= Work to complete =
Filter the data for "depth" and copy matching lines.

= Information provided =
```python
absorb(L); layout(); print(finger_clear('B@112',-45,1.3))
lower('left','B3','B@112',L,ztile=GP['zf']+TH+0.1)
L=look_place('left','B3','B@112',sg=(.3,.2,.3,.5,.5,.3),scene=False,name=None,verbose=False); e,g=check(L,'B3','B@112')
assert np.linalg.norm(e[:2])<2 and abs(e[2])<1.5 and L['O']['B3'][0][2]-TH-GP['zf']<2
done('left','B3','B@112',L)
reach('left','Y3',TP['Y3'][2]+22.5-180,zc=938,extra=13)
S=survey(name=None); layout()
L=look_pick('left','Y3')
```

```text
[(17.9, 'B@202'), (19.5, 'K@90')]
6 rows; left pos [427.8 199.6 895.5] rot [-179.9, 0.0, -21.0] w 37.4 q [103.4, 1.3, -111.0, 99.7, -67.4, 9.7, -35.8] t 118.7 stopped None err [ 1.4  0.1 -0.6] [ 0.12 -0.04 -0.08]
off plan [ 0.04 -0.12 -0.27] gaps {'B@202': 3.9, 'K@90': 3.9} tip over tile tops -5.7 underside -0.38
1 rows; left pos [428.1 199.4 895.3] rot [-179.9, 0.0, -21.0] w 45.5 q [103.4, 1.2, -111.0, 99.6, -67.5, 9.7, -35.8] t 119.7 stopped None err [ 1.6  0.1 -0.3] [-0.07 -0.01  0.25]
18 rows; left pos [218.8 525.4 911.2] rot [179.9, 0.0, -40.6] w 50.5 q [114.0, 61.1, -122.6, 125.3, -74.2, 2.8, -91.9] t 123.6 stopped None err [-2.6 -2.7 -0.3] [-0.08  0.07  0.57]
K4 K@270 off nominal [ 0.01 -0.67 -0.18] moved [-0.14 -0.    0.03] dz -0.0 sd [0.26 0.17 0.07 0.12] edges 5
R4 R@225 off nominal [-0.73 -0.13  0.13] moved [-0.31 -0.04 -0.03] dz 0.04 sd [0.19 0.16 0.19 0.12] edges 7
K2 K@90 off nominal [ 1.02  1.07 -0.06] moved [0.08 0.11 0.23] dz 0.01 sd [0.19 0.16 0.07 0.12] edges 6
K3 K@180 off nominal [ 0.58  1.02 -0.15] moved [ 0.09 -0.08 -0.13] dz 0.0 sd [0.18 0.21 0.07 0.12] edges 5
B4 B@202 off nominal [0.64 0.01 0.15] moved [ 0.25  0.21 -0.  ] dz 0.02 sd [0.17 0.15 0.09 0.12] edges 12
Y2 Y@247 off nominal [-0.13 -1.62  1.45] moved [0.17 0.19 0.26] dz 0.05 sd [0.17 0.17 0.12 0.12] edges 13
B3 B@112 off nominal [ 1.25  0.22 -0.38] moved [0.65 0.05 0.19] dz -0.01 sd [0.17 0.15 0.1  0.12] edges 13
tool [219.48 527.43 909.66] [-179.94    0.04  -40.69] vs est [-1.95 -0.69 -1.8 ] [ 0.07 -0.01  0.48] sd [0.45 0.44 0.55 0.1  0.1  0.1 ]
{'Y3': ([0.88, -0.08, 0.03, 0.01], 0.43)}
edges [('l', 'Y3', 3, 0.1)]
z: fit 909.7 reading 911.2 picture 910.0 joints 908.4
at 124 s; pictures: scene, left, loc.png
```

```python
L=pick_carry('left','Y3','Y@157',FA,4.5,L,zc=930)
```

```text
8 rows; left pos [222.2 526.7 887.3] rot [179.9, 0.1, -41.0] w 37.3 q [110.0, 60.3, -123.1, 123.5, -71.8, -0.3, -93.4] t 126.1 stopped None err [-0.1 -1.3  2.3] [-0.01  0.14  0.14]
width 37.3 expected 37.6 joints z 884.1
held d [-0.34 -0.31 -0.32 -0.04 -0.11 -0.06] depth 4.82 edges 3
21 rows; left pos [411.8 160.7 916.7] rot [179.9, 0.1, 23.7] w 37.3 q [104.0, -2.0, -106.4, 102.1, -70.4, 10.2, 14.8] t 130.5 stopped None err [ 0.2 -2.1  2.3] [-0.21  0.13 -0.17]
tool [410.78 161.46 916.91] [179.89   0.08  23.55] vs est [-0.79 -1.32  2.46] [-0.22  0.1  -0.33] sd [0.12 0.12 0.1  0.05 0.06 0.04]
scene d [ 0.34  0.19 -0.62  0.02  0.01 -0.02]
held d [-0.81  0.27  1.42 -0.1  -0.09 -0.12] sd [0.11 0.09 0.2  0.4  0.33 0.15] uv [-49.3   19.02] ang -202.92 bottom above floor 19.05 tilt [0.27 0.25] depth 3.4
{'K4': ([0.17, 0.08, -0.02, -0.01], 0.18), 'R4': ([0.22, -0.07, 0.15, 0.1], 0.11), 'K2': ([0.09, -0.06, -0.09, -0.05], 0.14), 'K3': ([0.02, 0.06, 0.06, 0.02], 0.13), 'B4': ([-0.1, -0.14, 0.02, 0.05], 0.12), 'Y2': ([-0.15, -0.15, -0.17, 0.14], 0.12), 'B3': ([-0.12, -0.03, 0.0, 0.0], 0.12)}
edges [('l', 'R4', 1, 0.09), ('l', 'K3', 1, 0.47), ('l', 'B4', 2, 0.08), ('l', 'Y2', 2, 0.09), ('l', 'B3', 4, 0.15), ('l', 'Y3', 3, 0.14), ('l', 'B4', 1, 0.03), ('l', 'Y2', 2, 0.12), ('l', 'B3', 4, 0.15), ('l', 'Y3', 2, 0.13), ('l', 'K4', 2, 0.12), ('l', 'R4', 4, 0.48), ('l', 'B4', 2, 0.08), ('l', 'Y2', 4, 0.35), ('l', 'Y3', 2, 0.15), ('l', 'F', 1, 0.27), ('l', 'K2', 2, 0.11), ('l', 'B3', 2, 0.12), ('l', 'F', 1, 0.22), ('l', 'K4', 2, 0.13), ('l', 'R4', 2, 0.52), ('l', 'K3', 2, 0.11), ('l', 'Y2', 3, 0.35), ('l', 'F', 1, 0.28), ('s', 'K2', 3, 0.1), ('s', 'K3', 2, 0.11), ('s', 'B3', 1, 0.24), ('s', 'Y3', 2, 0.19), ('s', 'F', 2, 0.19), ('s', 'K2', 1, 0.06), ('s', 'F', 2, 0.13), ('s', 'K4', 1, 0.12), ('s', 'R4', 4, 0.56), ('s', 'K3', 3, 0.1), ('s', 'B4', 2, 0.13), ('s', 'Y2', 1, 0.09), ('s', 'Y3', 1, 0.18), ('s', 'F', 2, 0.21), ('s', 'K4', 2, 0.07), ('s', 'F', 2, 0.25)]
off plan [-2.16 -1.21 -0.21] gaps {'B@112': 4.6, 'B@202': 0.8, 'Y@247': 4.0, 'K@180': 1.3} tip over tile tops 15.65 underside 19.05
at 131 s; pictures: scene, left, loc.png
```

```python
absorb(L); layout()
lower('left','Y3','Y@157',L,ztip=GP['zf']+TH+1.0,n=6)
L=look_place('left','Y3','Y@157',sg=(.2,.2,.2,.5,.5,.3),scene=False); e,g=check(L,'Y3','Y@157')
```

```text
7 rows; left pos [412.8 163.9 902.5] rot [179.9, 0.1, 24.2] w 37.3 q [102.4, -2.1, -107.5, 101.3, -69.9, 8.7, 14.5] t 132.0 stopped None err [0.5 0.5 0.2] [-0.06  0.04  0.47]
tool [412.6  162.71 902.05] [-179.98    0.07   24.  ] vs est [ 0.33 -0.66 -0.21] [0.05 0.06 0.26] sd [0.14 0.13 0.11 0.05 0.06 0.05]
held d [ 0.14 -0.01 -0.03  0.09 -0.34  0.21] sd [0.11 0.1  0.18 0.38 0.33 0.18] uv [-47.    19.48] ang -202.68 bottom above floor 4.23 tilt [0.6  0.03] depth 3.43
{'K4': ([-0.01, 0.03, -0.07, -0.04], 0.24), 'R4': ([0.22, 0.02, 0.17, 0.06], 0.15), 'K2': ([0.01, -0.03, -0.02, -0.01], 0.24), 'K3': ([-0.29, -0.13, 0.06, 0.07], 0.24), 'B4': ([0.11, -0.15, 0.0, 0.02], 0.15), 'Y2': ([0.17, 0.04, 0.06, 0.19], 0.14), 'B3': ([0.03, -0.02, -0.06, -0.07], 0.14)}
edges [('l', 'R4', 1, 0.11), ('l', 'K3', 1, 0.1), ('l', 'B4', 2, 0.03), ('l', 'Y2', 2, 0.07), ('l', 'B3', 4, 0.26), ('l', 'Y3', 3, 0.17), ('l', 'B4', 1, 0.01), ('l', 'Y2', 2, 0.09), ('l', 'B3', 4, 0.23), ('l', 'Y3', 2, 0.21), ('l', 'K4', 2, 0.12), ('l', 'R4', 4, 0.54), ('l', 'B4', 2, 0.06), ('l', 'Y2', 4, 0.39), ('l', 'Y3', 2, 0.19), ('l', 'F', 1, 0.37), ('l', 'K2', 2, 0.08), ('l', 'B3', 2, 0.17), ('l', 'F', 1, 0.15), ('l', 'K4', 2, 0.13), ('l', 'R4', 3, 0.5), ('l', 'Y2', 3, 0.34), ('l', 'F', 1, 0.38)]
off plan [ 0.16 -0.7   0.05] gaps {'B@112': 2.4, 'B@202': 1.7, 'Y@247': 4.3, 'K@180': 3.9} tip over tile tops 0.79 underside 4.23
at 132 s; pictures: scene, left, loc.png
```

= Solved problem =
held d [-0.34 -0.31 -0.32 -0.04 -0.11 -0.06] depth 4.82 edges 3
held d [-0.81  0.27  1.42 -0.1  -0.09 -0.12] sd [0.11 0.09 0.2  0.4  0.33 0.15] uv [-49.3   19.02] ang -202.92 bottom above floor 19.05 tilt [0.27 0.25] depth 3.4
held d [ 0.14 -0.01 -0.03  0.09 -0.34  0.21] sd [0.11 0.1  0.18 0.38 0.33 0.18] uv [-47.    19.48] ang -202.68 bottom above floor 4.23 tilt [0.6  0.03] depth 3.43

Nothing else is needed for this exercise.